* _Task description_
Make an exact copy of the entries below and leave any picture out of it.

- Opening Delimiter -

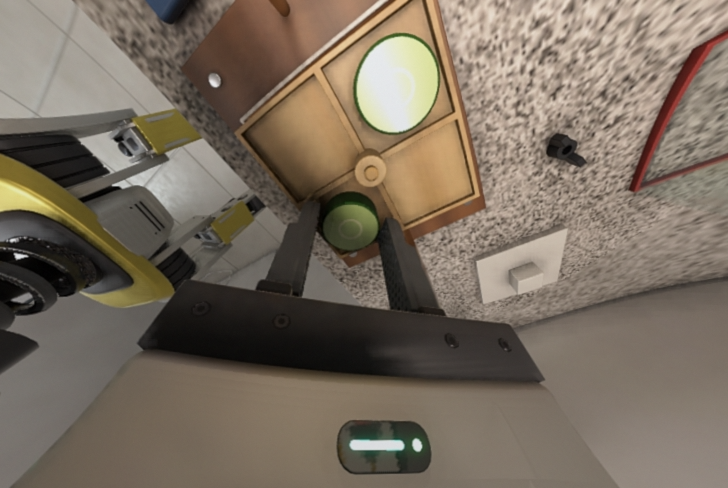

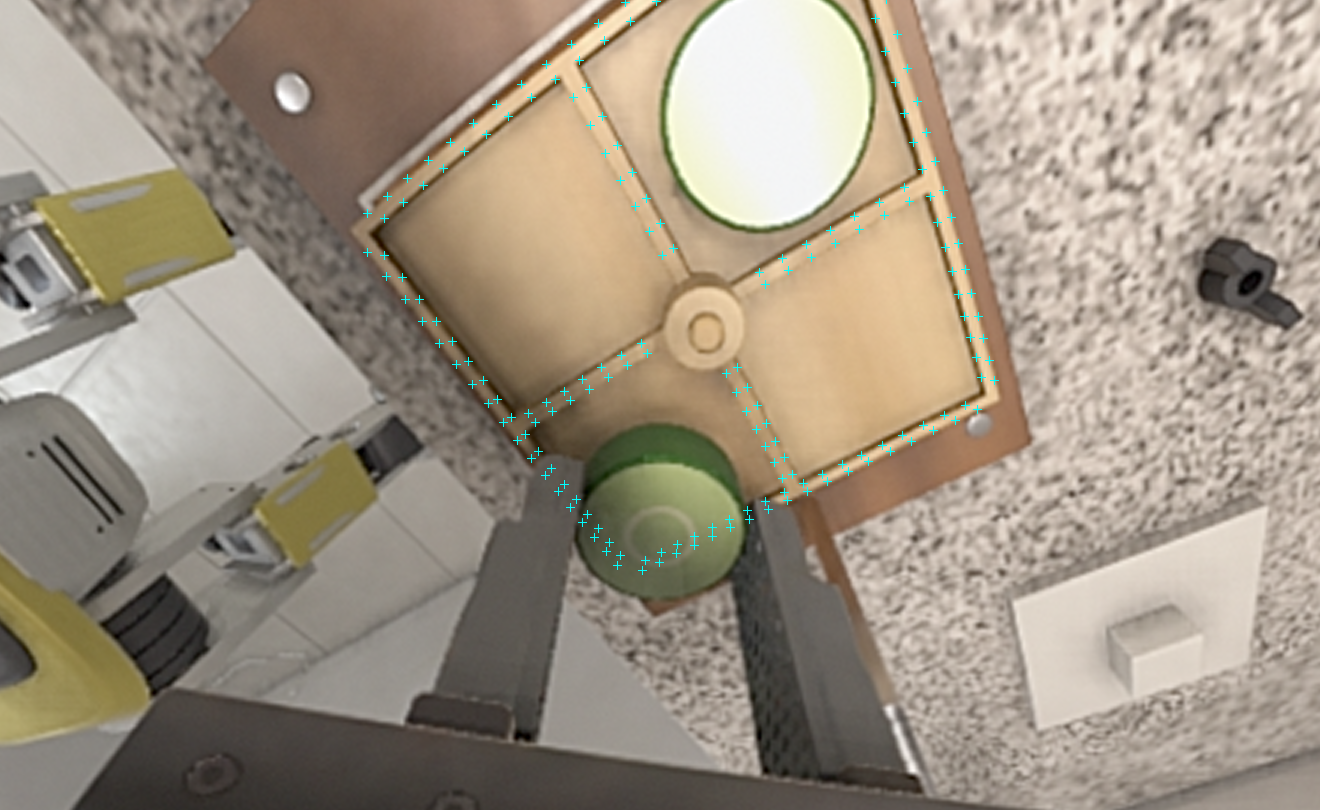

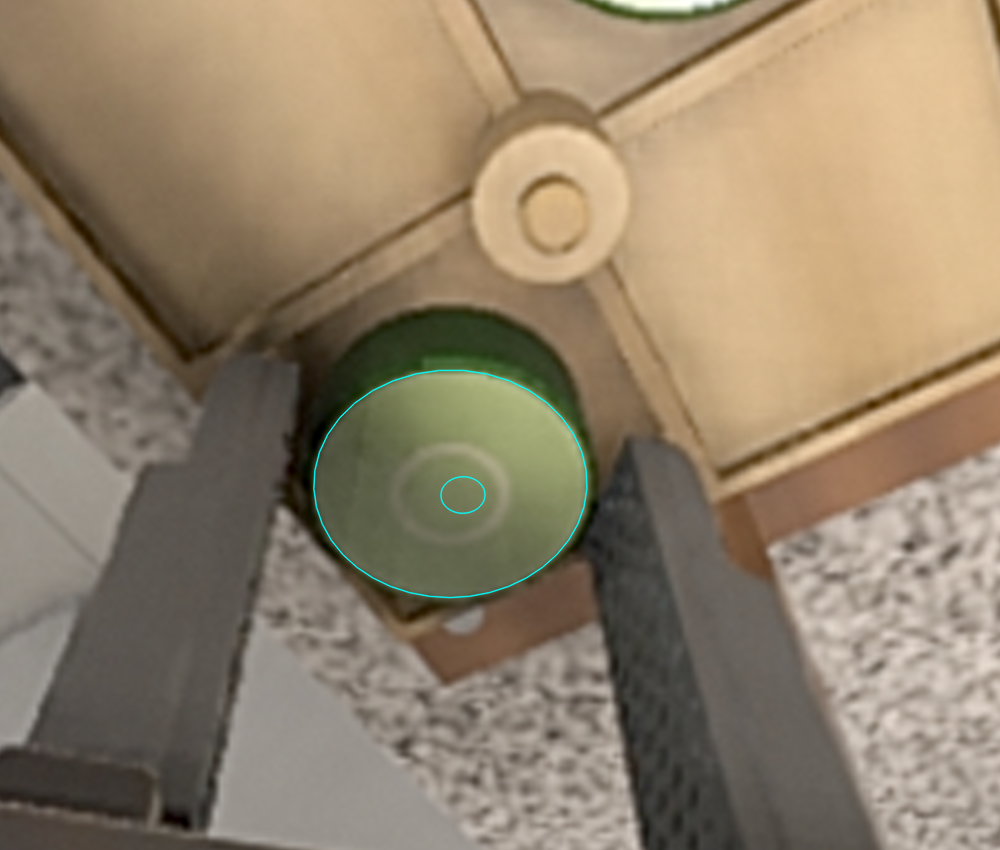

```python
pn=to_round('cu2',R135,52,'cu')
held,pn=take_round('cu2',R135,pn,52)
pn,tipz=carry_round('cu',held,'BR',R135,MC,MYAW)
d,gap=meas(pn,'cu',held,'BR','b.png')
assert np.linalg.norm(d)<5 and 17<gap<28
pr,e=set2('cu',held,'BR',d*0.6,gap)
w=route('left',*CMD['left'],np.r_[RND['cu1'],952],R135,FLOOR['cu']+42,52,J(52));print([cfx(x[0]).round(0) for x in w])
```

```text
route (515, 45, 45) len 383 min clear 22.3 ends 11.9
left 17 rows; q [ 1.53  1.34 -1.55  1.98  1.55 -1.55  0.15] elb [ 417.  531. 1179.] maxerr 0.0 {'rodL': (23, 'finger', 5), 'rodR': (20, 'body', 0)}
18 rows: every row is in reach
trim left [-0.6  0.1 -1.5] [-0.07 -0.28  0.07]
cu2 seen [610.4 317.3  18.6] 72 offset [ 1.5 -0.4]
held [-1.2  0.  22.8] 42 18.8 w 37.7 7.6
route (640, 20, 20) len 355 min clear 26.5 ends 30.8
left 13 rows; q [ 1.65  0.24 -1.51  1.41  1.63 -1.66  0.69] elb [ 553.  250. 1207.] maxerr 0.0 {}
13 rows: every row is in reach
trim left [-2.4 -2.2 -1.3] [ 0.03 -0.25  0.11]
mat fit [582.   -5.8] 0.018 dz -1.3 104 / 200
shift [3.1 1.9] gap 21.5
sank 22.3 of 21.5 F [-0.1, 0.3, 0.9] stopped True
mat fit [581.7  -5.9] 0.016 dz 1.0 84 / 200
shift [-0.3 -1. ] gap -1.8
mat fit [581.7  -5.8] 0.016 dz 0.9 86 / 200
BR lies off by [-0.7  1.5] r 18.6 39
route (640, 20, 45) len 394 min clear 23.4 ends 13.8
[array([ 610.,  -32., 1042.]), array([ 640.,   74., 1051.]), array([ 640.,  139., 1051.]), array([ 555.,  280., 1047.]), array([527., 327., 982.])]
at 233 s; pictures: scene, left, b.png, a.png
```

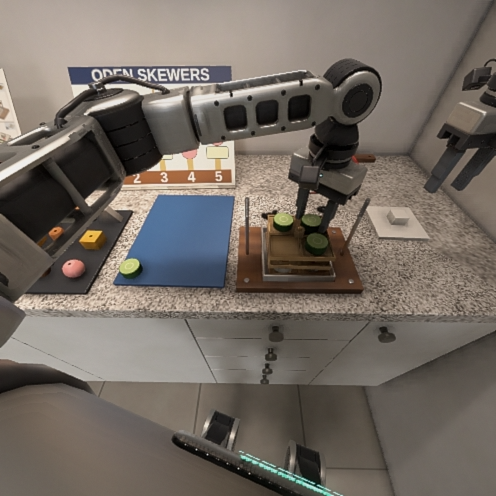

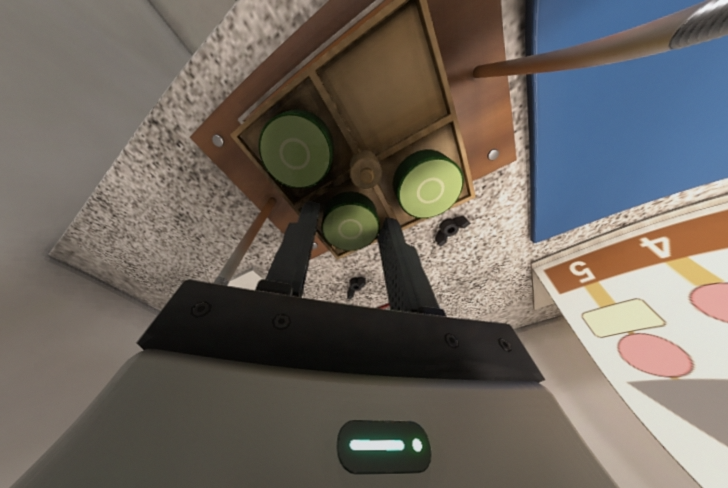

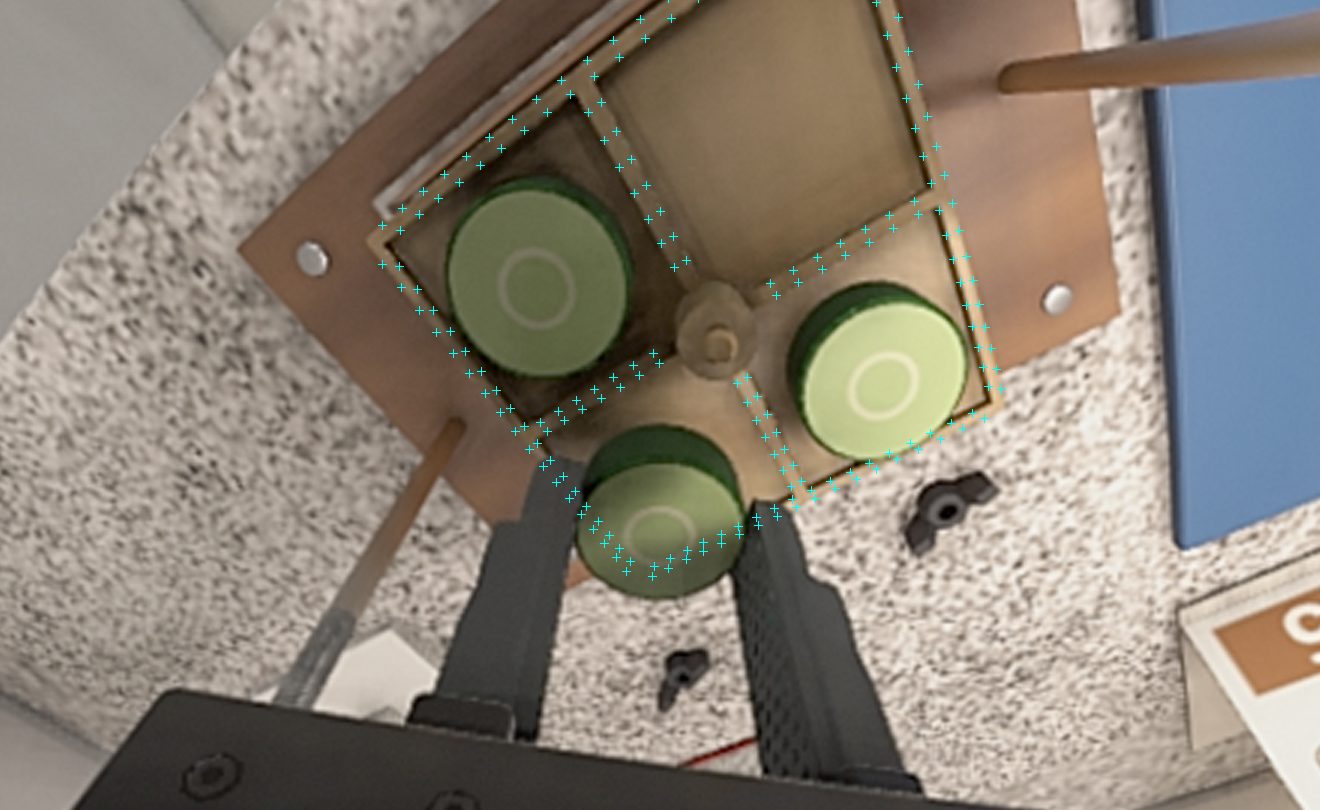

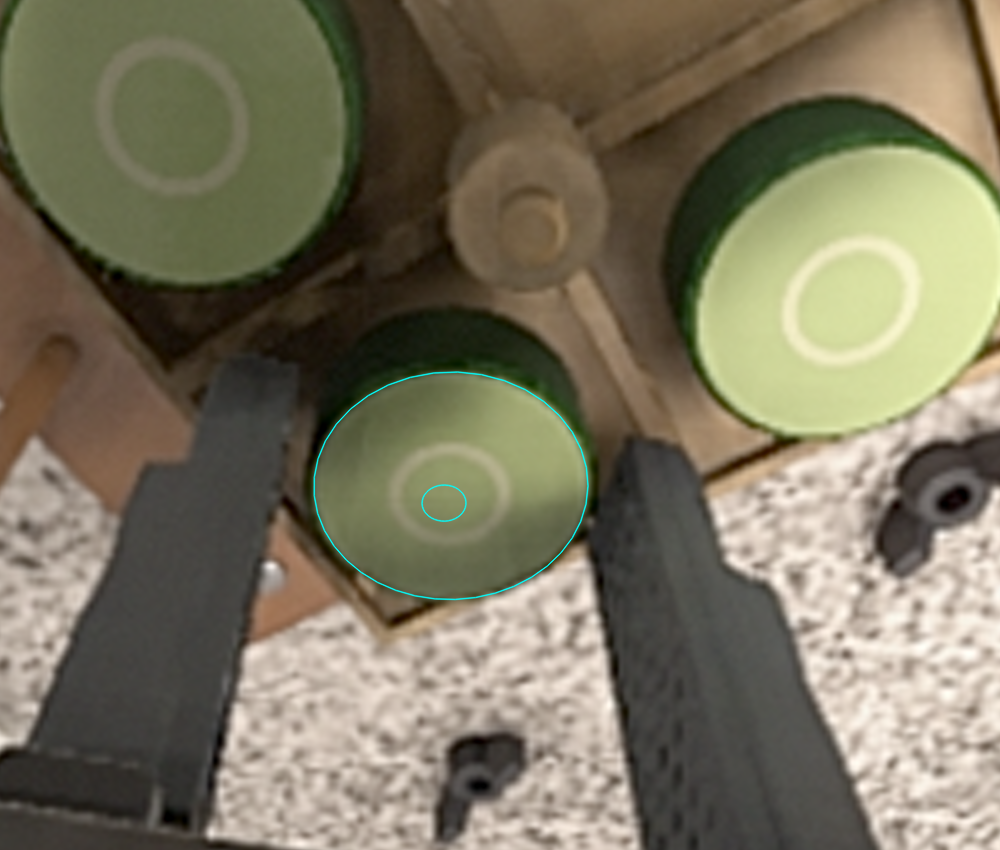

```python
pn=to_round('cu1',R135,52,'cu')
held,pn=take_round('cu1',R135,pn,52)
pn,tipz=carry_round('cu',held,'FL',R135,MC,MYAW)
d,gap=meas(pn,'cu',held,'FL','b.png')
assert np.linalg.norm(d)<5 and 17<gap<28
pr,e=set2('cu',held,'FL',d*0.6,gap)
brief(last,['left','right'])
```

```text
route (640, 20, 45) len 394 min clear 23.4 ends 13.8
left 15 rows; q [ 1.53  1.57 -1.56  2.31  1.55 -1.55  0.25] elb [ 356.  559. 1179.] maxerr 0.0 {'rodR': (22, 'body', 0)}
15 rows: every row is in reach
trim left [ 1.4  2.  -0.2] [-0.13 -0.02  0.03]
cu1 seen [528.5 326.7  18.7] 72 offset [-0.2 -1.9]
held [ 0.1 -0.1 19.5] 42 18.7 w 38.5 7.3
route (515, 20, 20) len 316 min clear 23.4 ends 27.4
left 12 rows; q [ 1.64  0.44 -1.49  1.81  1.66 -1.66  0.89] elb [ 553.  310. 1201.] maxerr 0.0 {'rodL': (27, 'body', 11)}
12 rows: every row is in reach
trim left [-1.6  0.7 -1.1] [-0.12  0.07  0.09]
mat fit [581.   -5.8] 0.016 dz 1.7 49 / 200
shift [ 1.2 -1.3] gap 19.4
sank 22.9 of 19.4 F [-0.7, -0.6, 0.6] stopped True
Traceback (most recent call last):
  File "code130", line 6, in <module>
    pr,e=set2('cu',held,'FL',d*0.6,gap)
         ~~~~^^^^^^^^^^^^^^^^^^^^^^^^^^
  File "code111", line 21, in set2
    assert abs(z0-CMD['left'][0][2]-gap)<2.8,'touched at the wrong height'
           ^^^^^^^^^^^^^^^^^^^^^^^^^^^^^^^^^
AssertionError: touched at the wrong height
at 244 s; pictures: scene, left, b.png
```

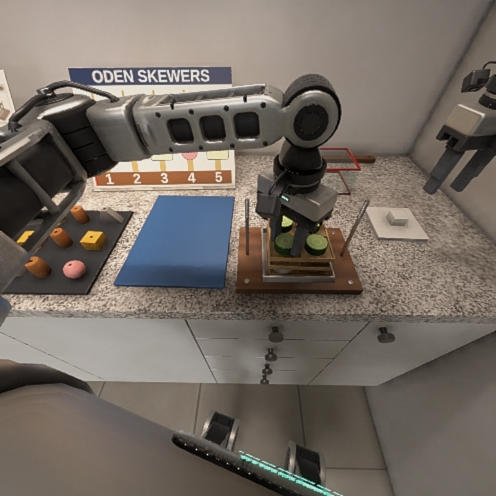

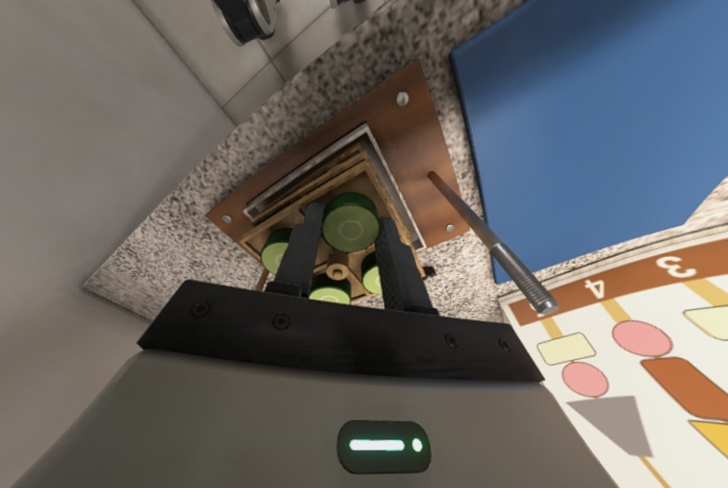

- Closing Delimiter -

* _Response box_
```python
pn=to_round('cu2',R135,52,'cu')
held,pn=take_round('cu2',R135,pn,52)
pn,tipz=carry_round('cu',held,'BR',R135,MC,MYAW)
d,gap=meas(pn,'cu',held,'BR','b.png')
assert np.linalg.norm(d)<5 and 17<gap<28
pr,e=set2('cu',held,'BR',d*0.6,gap)
w=route('left',*CMD['left'],np.r_[RND['cu1'],952],R135,FLOOR['cu']+42,52,J(52));print([cfx(x[0]).round(0) for x in w])
```

```text
route (515, 45, 45) len 383 min clear 22.3 ends 11.9
left 17 rows; q [ 1.53  1.34 -1.55  1.98  1.55 -1.55  0.15] elb [ 417.  531. 1179.] maxerr 0.0 {'rodL': (23, 'finger', 5), 'rodR': (20, 'body', 0)}
18 rows: every row is in reach
trim left [-0.6  0.1 -1.5] [-0.07 -0.28  0.07]
cu2 seen [610.4 317.3  18.6] 72 offset [ 1.5 -0.4]
held [-1.2  0.  22.8] 42 18.8 w 37.7 7.6
route (640, 20, 20) len 355 min clear 26.5 ends 30.8
left 13 rows; q [ 1.65  0.24 -1.51  1.41  1.63 -1.66  0.69] elb [ 553.  250. 1207.] maxerr 0.0 {}
13 rows: every row is in reach
trim left [-2.4 -2.2 -1.3] [ 0.03 -0.25  0.11]
mat fit [582.   -5.8] 0.018 dz -1.3 104 / 200
shift [3.1 1.9] gap 21.5
sank 22.3 of 21.5 F [-0.1, 0.3, 0.9] stopped True
mat fit [581.7  -5.9] 0.016 dz 1.0 84 / 200
shift [-0.3 -1. ] gap -1.8
mat fit [581.7  -5.8] 0.016 dz 0.9 86 / 200
BR lies off by [-0.7  1.5] r 18.6 39
route (640, 20, 45) len 394 min clear 23.4 ends 13.8
[array([ 610.,  -32., 1042.]), array([ 640.,   74., 1051.]), array([ 640.,  139., 1051.]), array([ 555.,  280., 1047.]), array([527., 327., 982.])]
at 233 s; pictures: scene, left, b.png, a.png
```





```python
pn=to_round('cu1',R135,52,'cu')
held,pn=take_round('cu1',R135,pn,52)
pn,tipz=carry_round('cu',held,'FL',R135,MC,MYAW)
d,gap=meas(pn,'cu',held,'FL','b.png')
assert np.linalg.norm(d)<5 and 17<gap<28
pr,e=set2('cu',held,'FL',d*0.6,gap)
brief(last,['left','right'])
```

```text
route (640, 20, 45) len 394 min clear 23.4 ends 13.8
left 15 rows; q [ 1.53  1.57 -1.56  2.31  1.55 -1.55  0.25] elb [ 356.  559. 1179.] maxerr 0.0 {'rodR': (22, 'body', 0)}
15 rows: every row is in reach
trim left [ 1.4  2.  -0.2] [-0.13 -0.02  0.03]
cu1 seen [528.5 326.7  18.7] 72 offset [-0.2 -1.9]
held [ 0.1 -0.1 19.5] 42 18.7 w 38.5 7.3
route (515, 20, 20) len 316 min clear 23.4 ends 27.4
left 12 rows; q [ 1.64  0.44 -1.49  1.81  1.66 -1.66  0.89] elb [ 553.  310. 1201.] maxerr 0.0 {'rodL': (27, 'body', 11)}
12 rows: every row is in reach
trim left [-1.6  0.7 -1.1] [-0.12  0.07  0.09]
mat fit [581.   -5.8] 0.016 dz 1.7 49 / 200
shift [ 1.2 -1.3] gap 19.4
sank 22.9 of 19.4 F [-0.7, -0.6, 0.6] stopped True
Traceback (most recent call last):
  File "code130", line 6, in <module>
    pr,e=set2('cu',held,'FL',d*0.6,gap)
         ~~~~^^^^^^^^^^^^^^^^^^^^^^^^^^
  File "code111", line 21, in set2
    assert abs(z0-CMD['left'][0][2]-gap)<2.8,'touched at the wrong height'
           ^^^^^^^^^^^^^^^^^^^^^^^^^^^^^^^^^
AssertionError: touched at the wrong height
at 244 s; pictures: scene, left, b.png
```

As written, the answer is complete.